Publication of the first really large genome-wide association studies in early 2007 gave the proof of principle. These showed that with a big enough study and enough markers across the genome – half a million or more – common genes associated with modest effect sizes could be found for diseases such as rheumatoid arthritis, cancer, heart disease and diabetes.

Given the field’s vastly improved understanding of the architecture of the human genome in recent years, the discovery of common genetic variants in human disease was not a surprise per se, according to Palmer. However, the speed and scale of the findings shocked almost everyone.
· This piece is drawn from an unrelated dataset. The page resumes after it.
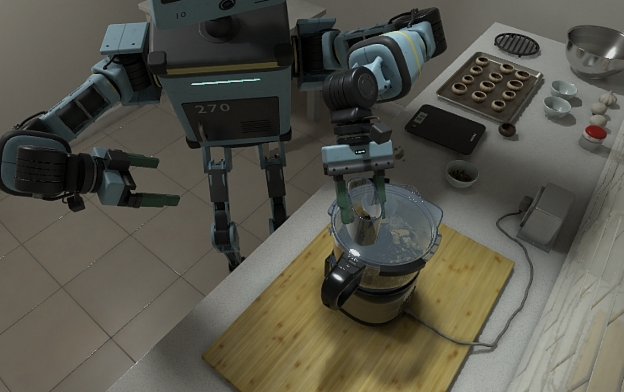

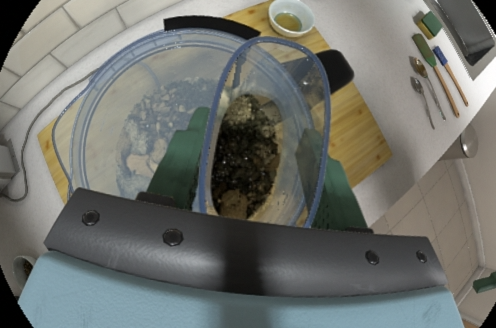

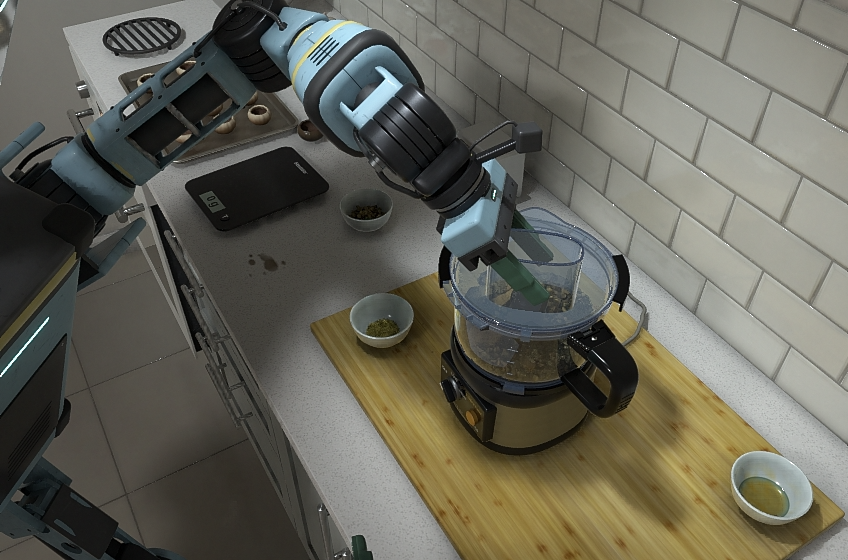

“It is probably more explosive and spectacular than we ever thought it would be in terms of success,” he says. “There are now well over 100 validated, new genes associated with complex human diseases and the figure is rapidly heading towards 200. It has been described repeatedly as the most explosive period of growth in biological knowledge in history – sort of like doing physics 100 years ago.”

---PB--- Australia’s chance to shine

Of course, gene discovery raises further questions, particularly of function and mechanism. For instance, how, what and when are all these genes and gene variants acting biologically and what does it mean for protein, cell and tissue function? In this context, Palmer’s main interest is working out how he, and indeed Australia, can best capitalise on this wealth of new genetic knowledge for positive health outcomes.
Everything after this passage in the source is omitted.